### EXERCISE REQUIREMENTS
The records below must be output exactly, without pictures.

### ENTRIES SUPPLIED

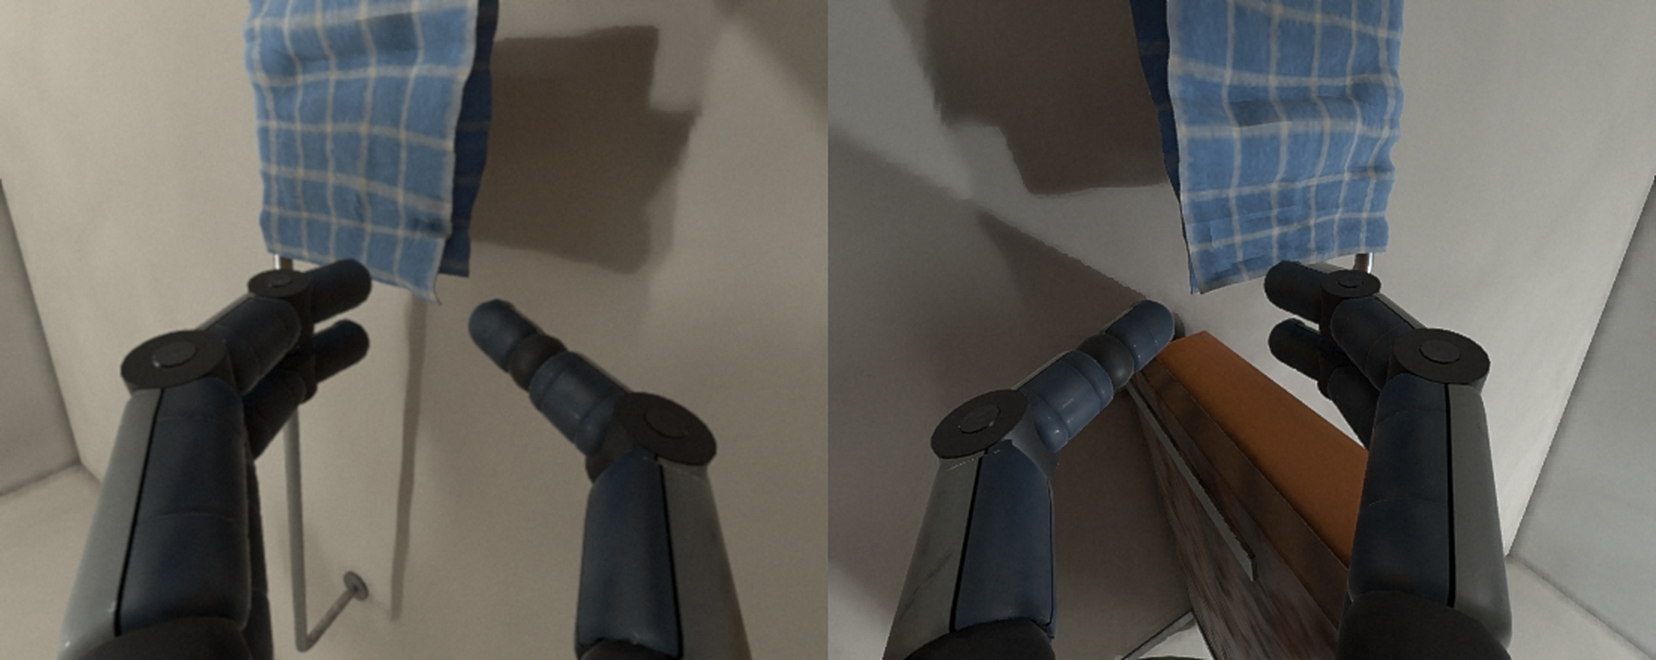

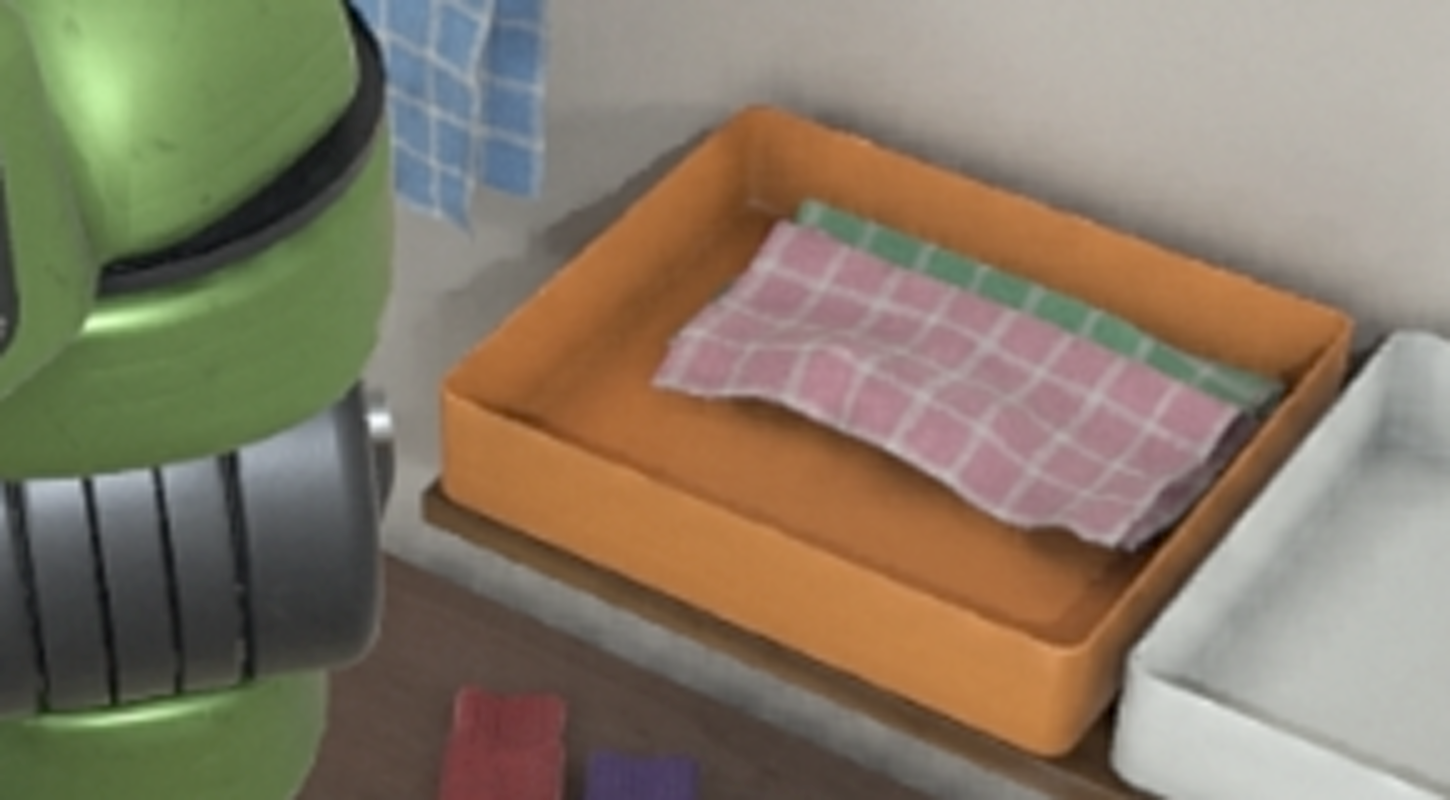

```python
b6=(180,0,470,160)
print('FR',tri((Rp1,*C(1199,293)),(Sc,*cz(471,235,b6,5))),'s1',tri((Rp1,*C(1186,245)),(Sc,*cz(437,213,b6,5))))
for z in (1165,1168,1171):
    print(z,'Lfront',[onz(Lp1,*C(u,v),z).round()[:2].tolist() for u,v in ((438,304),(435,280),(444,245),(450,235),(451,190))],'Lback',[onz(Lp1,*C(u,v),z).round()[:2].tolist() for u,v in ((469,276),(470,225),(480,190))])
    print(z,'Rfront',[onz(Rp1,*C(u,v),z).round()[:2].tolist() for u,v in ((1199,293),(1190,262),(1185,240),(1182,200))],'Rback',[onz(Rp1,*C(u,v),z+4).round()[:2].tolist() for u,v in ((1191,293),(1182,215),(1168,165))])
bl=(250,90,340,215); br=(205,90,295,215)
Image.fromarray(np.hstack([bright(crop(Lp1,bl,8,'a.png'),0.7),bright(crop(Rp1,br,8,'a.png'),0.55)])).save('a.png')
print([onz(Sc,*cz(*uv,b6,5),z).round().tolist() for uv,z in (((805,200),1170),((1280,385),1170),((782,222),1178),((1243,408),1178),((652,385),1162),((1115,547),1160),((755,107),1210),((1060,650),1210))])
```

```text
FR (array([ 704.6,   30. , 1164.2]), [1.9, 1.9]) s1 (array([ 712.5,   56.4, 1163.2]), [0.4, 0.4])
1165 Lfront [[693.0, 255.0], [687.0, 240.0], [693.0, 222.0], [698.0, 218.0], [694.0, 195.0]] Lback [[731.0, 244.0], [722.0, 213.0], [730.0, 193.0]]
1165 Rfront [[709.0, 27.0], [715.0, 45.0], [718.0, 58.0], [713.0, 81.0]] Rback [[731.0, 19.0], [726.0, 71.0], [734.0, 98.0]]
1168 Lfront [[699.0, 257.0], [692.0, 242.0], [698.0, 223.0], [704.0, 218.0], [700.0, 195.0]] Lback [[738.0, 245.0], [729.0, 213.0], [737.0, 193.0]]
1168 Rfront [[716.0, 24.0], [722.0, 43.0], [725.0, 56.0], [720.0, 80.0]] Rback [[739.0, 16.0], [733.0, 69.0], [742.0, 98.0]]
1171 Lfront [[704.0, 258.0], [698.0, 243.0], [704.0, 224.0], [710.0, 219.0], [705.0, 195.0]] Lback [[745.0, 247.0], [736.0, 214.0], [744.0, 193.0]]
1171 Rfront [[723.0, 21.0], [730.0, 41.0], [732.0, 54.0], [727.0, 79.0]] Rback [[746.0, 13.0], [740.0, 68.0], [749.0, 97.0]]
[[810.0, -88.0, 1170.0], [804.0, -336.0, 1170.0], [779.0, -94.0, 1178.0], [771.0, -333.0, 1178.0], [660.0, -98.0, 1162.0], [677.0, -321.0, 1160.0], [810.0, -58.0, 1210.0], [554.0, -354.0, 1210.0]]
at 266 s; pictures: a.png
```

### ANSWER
```python
b6=(180,0,470,160)
print('FR',tri((Rp1,*C(1199,293)),(Sc,*cz(471,235,b6,5))),'s1',tri((Rp1,*C(1186,245)),(Sc,*cz(437,213,b6,5))))
for z in (1165,1168,1171):
    print(z,'Lfront',[onz(Lp1,*C(u,v),z).round()[:2].tolist() for u,v in ((438,304),(435,280),(444,245),(450,235),(451,190))],'Lback',[onz(Lp1,*C(u,v),z).round()[:2].tolist() for u,v in ((469,276),(470,225),(480,190))])
    print(z,'Rfront',[onz(Rp1,*C(u,v),z).round()[:2].tolist() for u,v in ((1199,293),(1190,262),(1185,240),(1182,200))],'Rback',[onz(Rp1,*C(u,v),z+4).round()[:2].tolist() for u,v in ((1191,293),(1182,215),(1168,165))])
bl=(250,90,340,215); br=(205,90,295,215)
Image.fromarray(np.hstack([bright(crop(Lp1,bl,8,'a.png'),0.7),bright(crop(Rp1,br,8,'a.png'),0.55)])).save('a.png')
print([onz(Sc,*cz(*uv,b6,5),z).round().tolist() for uv,z in (((805,200),1170),((1280,385),1170),((782,222),1178),((1243,408),1178),((652,385),1162),((1115,547),1160),((755,107),1210),((1060,650),1210))])
```

```text
FR (array([ 704.6,   30. , 1164.2]), [1.9, 1.9]) s1 (array([ 712.5,   56.4, 1163.2]), [0.4, 0.4])
1165 Lfront [[693.0, 255.0], [687.0, 240.0], [693.0, 222.0], [698.0, 218.0], [694.0, 195.0]] Lback [[731.0, 244.0], [722.0, 213.0], [730.0, 193.0]]
1165 Rfront [[709.0, 27.0], [715.0, 45.0], [718.0, 58.0], [713.0, 81.0]] Rback [[731.0, 19.0], [726.0, 71.0], [734.0, 98.0]]
1168 Lfront [[699.0, 257.0], [692.0, 242.0], [698.0, 223.0], [704.0, 218.0], [700.0, 195.0]] Lback [[738.0, 245.0], [729.0, 213.0], [737.0, 193.0]]
1168 Rfront [[716.0, 24.0], [722.0, 43.0], [725.0, 56.0], [720.0, 80.0]] Rback [[739.0, 16.0], [733.0, 69.0], [742.0, 98.0]]
1171 Lfront [[704.0, 258.0], [698.0, 243.0], [704.0, 224.0], [710.0, 219.0], [705.0, 195.0]] Lback [[745.0, 247.0], [736.0, 214.0], [744.0, 193.0]]
1171 Rfront [[723.0, 21.0], [730.0, 41.0], [732.0, 54.0], [727.0, 79.0]] Rback [[746.0, 13.0], [740.0, 68.0], [749.0, 97.0]]
[[810.0, -88.0, 1170.0], [804.0, -336.0, 1170.0], [779.0, -94.0, 1178.0], [771.0, -333.0, 1178.0], [660.0, -98.0, 1162.0], [677.0, -321.0, 1160.0], [810.0, -58.0, 1210.0], [554.0, -354.0, 1210.0]]
at 266 s; pictures: a.png
```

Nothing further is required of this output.